Bâtiments endommagés à Gaza, 6 décembre 2023.
(Tasnim News Agency, Wikimedia Commons, CC BY-SA 4.0)

Par Stefan Moore

https://consortiumnews.com/2024/04/23/israels-architect-of-ethnic-cleansing/

Depuis 1948, Israël invoque l'Holocauste pour justifier l'expulsion forcée des Arabes de Palestine afin de créer un État juif. Le plan systématique de nettoyage ethnique avait pourtant été conçu des années auparavant par un zélé sioniste du nom de Josef Weitz.

En novembre 1940 - huit ans avant la création de l'État d'Israël - Weitz écrivait :

"Il doit être clair qu'il n'y a pas de place dans le pays pour les deux peuples ... Si les Arabes le quittent, le pays deviendra vaste et spacieux pour nous ...." La seule solution est un pays ... sans Arabes. Il n'y a pas de place pour le compromis ... Il n'y a pas d'autre moyen que de transférer les Arabes d'ici vers les pays voisins ... Pas un seul village ne doit être laissé derrière, pas une seule tribu ... Il n'y a pas d'autre solution".

Weitz était "un colonialiste sioniste de bout en bout", écrit l'historien israélien Ilan Pappé. Weitz est né en Russie en 1890 et a émigré en Palestine alors qu'il était enfant. Il devint le chef influent du département de colonisation des terres du Fonds national juif (FNJ), créé pour coloniser la Palestine en achetant des terres arabes pour le Yichouv (les Juifs immigrés en Palestine avant 1948).

En tant que directeur du département de la colonisation des terres, Weitz supervisait le programme d'achat de terres à des propriétaires absents et d'expulsion des locataires palestiniens de leurs terres. Il est cependant vite devenu évident que l'achat de petites parcelles de terrain ne permettrait pas de réaliser de près ou de loin le rêve des sionistes de créer un État à majorité juive en Palestine.

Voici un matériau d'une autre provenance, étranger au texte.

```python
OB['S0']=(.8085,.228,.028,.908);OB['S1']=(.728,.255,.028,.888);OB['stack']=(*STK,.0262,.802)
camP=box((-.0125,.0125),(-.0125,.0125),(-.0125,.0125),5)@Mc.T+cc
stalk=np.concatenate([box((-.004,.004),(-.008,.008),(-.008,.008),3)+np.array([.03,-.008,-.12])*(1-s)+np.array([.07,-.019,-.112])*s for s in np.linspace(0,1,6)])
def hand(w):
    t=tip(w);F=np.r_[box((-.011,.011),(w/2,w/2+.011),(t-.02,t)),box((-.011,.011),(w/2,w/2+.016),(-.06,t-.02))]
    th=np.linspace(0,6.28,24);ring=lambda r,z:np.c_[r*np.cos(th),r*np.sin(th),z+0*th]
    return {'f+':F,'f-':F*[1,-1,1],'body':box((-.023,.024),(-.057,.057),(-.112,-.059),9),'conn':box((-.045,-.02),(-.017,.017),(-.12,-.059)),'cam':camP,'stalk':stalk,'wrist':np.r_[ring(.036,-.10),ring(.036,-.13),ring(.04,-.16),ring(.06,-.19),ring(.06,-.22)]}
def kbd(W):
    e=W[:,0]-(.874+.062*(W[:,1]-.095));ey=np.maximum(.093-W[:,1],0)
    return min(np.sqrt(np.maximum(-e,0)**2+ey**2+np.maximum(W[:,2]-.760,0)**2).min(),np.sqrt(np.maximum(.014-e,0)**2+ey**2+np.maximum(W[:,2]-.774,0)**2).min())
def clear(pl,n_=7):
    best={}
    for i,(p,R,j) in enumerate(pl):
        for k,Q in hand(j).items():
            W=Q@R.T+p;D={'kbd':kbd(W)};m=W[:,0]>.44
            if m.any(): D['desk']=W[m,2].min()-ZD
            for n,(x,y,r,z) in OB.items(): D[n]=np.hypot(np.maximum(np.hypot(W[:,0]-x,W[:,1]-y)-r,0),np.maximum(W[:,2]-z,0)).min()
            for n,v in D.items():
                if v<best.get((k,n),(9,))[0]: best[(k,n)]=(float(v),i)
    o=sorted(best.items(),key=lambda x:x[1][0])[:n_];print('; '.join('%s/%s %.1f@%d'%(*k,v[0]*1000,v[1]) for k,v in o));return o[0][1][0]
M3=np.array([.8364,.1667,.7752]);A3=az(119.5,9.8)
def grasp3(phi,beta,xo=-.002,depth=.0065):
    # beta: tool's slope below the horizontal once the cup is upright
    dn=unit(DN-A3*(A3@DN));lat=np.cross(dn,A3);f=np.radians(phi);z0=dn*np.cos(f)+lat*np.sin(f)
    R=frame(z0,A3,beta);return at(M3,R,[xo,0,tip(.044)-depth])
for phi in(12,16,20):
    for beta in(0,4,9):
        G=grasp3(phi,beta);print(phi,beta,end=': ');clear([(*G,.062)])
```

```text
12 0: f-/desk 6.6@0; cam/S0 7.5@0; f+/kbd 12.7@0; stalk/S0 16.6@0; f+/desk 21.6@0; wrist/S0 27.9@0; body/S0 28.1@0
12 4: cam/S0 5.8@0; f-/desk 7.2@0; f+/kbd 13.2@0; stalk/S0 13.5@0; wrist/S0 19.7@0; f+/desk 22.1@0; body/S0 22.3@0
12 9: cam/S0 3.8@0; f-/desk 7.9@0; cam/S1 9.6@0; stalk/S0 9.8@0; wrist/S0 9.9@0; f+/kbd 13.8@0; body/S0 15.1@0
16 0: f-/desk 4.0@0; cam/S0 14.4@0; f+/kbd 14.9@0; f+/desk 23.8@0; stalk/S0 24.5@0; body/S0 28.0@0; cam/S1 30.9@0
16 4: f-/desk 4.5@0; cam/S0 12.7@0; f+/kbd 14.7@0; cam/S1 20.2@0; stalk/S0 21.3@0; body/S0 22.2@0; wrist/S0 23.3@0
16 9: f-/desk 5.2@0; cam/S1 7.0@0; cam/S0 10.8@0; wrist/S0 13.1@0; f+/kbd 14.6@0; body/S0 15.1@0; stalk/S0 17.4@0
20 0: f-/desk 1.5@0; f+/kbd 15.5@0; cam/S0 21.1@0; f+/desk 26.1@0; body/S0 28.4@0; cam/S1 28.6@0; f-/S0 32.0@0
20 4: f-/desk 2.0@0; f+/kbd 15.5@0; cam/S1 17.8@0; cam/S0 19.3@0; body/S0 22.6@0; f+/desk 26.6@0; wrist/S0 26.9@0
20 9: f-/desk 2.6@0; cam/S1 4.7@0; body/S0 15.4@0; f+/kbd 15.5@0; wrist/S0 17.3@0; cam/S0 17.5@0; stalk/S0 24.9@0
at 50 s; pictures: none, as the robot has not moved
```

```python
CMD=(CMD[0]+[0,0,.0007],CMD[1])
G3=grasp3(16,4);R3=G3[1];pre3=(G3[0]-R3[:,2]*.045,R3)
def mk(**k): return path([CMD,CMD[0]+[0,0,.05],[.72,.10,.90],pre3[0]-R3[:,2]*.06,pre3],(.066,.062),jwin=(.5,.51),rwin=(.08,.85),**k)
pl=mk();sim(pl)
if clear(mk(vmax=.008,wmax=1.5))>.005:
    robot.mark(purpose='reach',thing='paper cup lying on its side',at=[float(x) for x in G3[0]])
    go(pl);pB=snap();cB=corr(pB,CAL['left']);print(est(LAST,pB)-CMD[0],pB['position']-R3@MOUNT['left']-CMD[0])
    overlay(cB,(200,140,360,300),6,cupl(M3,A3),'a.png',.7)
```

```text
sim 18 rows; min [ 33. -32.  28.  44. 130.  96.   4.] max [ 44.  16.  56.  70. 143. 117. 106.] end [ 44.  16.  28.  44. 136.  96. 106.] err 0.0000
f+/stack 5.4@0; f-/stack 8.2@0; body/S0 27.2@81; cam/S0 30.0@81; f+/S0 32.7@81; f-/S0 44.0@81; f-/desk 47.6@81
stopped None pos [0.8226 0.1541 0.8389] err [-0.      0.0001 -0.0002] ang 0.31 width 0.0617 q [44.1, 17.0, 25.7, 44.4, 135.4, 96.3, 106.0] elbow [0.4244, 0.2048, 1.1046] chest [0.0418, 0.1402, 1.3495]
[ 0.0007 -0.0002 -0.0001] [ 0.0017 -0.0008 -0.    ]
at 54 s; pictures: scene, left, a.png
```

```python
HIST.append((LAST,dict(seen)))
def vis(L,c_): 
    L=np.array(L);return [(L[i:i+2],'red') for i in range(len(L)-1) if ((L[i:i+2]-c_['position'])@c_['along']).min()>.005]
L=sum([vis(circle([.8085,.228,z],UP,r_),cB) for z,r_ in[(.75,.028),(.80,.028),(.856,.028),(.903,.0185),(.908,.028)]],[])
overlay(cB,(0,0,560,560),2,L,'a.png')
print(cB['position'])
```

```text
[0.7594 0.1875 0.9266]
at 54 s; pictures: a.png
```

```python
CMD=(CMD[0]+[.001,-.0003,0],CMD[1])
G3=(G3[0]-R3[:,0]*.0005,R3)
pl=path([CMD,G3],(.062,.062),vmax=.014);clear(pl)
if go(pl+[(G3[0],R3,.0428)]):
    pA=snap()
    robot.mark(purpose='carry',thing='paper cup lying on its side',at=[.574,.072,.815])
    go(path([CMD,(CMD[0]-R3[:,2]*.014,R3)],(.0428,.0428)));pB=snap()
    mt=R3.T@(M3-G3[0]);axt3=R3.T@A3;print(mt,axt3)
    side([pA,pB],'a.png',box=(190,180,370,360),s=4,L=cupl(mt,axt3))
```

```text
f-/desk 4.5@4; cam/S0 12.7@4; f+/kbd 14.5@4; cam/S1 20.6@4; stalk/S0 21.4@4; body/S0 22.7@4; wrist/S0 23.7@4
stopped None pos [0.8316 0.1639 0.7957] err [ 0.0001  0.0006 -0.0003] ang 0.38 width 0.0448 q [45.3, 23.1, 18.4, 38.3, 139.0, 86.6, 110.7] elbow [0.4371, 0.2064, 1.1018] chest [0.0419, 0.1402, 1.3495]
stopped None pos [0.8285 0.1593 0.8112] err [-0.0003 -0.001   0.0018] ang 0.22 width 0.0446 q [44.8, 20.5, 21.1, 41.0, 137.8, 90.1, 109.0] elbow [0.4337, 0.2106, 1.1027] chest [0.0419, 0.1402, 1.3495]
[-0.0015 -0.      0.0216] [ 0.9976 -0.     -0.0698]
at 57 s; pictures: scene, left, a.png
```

Lorsque Weitz a rejoint le Fonds national juif en 1932, il n'y avait que 91,000 Juifs en Palestine (environ 10 pour cent de la population), qui ne possédaient que 2 pour cent des terres.

Josef Weitz en 1945. (Wikimedia Commons, Public Domain)

Pour changer cette réalité démographique, il fallait d'abord une solution radicale à deux volets pour convaincre le mandat britannique en Palestine d'autoriser davantage de migration juive tout en mettant en place un programme efficace d'expulsion des Palestiniens autochtones.

Pour s'attaquer au problème, l'Agence juive a créé en 1948 (l'idée venait de Weitz) un "comité de transfert" chargé d'élaborer des plans plus efficaces pour expulser les Palestiniens et les réinstaller dans les pays arabes voisins.

Avec ses antécédents en matière de colonisation de terres, Weitz était un choix naturel pour diriger ce groupe de trois personnalités, dont le futur premier président d'Israël, Chaim Weizmann, et le futur premier ministre, Moshe Shertok.

Grâce à son engagement obsessionnel en faveur de l'expulsion massive des Palestiniens, Weitz est devenu connu comme "l'architecte du transfert" - un euphémisme pour le nettoyage ethnique (une forme reconnue de génocide), qui a atteint son apogée lors de la Nakba de 1948.

 

Yitzhak Rabin avec Yosef Weitz (montrant la carte à droite) dans la forêt de Yakir dans le Néguev sur une photo non datée. (IDF/Wikimedia Commons)

S'appuyant sur l'Ancien Testament, Weitz raconte avec un zèle messianique un voyage à travers des villages palestiniens en juin 1941 :

Il n'y a pas de place pour nous chez nos voisins. . Le développement est un processus très lent. Ils [les Arabes palestiniens] sont trop nombreux et trop enracinés [dans le pays] . Le seul moyen est de les éradiquer [les Arabes palestiniens] à la racine. Je sens que c'est la vérité ... Je commence à comprendre la nature du MIRACLE qui doit se produire avec l'arrivée du Messie ; le MIRACLE ne se produit pas dans l'évolution, mais tout d'un coup, en un instant. . ." (souligné par Weitz)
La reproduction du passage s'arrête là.